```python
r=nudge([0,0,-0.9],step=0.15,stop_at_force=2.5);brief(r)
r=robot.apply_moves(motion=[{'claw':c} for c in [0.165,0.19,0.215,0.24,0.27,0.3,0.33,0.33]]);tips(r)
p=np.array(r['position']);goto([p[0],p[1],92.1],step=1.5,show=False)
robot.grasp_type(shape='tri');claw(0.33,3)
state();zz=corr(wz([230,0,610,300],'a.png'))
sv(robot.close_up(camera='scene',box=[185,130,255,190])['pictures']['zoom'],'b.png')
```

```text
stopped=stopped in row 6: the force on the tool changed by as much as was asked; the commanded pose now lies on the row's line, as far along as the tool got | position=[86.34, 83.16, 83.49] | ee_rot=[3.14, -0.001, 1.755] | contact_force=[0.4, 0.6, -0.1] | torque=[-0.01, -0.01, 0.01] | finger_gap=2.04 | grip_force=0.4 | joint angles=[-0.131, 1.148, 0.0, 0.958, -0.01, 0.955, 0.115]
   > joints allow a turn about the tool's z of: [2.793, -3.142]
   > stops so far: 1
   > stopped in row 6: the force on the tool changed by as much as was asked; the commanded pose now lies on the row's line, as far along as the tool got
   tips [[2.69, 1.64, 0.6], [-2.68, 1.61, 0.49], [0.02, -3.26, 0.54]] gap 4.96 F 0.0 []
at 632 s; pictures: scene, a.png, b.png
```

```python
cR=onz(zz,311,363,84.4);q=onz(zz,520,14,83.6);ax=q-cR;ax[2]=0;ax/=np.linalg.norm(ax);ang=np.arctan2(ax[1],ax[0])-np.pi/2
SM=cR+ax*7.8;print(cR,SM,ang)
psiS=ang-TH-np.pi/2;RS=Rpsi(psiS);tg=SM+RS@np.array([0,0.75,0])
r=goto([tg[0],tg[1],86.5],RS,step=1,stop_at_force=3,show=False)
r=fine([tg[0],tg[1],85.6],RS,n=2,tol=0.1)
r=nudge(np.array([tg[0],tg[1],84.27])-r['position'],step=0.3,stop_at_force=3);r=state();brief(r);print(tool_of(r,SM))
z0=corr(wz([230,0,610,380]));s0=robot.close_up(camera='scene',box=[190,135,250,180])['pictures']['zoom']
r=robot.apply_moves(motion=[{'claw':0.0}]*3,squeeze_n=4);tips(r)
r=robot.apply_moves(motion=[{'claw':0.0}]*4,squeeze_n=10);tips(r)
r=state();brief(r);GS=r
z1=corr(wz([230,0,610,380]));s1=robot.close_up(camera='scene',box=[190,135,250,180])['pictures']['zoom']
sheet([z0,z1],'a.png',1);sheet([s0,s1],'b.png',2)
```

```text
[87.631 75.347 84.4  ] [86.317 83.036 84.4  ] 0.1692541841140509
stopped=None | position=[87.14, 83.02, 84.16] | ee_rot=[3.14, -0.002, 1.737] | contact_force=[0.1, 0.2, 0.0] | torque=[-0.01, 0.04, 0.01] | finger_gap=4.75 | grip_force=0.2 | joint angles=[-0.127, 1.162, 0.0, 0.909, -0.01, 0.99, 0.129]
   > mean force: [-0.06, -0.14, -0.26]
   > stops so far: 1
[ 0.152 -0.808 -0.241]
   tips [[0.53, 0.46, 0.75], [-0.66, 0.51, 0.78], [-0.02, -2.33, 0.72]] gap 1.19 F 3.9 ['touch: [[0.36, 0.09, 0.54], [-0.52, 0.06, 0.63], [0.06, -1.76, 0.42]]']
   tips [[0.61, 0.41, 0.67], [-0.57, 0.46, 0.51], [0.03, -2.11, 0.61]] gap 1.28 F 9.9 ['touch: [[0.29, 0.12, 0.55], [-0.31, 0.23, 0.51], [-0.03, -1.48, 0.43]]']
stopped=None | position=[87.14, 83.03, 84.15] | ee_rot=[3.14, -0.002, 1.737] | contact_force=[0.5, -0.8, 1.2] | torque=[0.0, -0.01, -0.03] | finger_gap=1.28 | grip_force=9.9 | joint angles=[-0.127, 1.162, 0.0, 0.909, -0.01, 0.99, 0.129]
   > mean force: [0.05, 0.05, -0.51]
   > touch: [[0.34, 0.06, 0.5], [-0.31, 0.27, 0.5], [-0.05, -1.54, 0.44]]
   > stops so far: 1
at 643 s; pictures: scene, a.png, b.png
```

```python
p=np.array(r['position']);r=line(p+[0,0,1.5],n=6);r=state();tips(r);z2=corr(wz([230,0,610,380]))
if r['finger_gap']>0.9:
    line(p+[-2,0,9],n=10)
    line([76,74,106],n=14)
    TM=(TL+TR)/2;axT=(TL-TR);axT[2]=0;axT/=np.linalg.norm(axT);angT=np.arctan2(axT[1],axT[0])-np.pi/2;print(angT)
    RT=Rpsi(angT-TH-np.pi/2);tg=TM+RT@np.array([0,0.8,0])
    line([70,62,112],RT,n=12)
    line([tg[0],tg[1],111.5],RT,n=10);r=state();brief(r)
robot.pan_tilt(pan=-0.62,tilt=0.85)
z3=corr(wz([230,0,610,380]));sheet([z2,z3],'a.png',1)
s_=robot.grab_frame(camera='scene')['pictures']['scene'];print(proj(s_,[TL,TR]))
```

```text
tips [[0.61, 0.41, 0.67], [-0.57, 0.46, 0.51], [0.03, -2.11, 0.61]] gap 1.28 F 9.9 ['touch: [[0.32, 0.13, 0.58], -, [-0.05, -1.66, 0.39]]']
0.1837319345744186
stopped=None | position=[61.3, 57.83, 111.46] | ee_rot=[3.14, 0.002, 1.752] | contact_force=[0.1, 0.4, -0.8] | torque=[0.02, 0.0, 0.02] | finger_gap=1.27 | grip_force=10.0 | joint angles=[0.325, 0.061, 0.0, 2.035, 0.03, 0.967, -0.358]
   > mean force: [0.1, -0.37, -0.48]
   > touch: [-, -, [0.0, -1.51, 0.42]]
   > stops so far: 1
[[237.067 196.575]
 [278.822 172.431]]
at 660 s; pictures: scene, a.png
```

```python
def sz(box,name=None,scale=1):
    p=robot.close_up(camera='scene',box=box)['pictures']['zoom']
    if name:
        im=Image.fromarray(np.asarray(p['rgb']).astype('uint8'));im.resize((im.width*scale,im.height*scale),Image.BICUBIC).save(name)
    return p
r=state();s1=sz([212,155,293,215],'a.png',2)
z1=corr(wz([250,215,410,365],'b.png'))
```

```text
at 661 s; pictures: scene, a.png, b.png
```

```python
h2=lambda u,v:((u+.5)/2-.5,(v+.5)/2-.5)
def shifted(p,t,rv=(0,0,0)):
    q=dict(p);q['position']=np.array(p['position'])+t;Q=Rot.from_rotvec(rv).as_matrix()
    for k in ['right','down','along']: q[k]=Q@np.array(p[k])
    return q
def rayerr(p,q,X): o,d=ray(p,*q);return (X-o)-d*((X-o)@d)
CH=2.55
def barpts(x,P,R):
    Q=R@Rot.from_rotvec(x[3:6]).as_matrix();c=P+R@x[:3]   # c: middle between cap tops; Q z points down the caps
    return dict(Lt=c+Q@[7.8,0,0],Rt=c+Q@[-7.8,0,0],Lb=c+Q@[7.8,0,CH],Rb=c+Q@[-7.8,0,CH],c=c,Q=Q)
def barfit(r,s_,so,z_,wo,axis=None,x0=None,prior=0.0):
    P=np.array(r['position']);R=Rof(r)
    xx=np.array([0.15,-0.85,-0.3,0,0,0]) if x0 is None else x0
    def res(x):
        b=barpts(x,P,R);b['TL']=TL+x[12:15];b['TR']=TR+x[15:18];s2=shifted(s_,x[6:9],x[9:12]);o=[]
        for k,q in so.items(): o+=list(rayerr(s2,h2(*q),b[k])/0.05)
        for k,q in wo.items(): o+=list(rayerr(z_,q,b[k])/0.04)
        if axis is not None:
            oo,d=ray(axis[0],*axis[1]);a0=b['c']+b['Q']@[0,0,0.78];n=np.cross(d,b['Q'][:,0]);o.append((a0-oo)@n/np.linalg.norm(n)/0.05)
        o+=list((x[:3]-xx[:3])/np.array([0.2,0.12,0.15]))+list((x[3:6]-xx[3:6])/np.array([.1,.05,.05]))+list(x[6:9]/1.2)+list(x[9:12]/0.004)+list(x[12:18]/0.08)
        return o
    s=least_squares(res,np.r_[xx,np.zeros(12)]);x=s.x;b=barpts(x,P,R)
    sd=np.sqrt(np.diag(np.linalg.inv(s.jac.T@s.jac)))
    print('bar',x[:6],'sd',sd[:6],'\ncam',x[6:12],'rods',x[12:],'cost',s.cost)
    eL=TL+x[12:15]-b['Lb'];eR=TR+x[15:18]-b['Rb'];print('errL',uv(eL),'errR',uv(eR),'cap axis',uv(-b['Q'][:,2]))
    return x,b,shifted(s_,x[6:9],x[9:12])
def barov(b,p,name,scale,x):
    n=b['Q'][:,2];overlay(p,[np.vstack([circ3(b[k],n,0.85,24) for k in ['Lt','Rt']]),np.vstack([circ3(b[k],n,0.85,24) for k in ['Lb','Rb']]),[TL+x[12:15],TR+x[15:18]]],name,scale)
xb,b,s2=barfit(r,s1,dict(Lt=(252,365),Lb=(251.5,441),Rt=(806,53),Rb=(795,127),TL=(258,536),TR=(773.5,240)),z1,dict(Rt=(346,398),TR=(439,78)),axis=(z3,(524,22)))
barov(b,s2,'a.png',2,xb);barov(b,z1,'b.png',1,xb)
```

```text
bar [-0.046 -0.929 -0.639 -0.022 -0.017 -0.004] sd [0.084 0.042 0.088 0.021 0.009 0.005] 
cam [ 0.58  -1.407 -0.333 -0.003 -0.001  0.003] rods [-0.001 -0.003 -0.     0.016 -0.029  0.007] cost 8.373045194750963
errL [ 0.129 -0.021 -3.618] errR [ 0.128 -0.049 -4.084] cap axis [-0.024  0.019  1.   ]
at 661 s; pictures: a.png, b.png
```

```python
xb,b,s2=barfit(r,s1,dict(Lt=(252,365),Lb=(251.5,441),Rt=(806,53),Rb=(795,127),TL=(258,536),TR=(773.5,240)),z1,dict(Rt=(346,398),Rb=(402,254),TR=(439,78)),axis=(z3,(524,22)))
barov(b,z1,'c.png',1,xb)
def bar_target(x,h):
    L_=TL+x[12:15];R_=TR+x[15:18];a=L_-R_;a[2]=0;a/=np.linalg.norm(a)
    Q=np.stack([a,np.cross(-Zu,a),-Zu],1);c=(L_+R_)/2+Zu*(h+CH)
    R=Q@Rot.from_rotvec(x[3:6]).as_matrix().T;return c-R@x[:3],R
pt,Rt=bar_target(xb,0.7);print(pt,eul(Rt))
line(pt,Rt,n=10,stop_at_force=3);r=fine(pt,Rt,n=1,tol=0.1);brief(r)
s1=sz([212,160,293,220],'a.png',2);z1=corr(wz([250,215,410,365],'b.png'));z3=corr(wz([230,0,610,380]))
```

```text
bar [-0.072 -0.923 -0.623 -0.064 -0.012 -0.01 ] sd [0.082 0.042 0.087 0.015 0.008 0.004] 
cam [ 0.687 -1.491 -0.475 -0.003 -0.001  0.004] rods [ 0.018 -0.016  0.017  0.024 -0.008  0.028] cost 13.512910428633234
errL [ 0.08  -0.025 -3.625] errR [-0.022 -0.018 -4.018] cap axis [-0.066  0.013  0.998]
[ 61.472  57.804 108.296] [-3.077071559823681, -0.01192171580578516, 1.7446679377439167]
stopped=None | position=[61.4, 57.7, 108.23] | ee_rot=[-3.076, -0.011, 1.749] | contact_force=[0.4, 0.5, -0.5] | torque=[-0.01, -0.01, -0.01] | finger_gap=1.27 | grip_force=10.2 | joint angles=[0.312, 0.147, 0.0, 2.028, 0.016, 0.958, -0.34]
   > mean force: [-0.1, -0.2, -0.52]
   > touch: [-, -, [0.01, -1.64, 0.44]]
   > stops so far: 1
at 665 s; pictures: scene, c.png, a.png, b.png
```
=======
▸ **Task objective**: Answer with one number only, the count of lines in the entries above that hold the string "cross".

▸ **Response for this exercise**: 2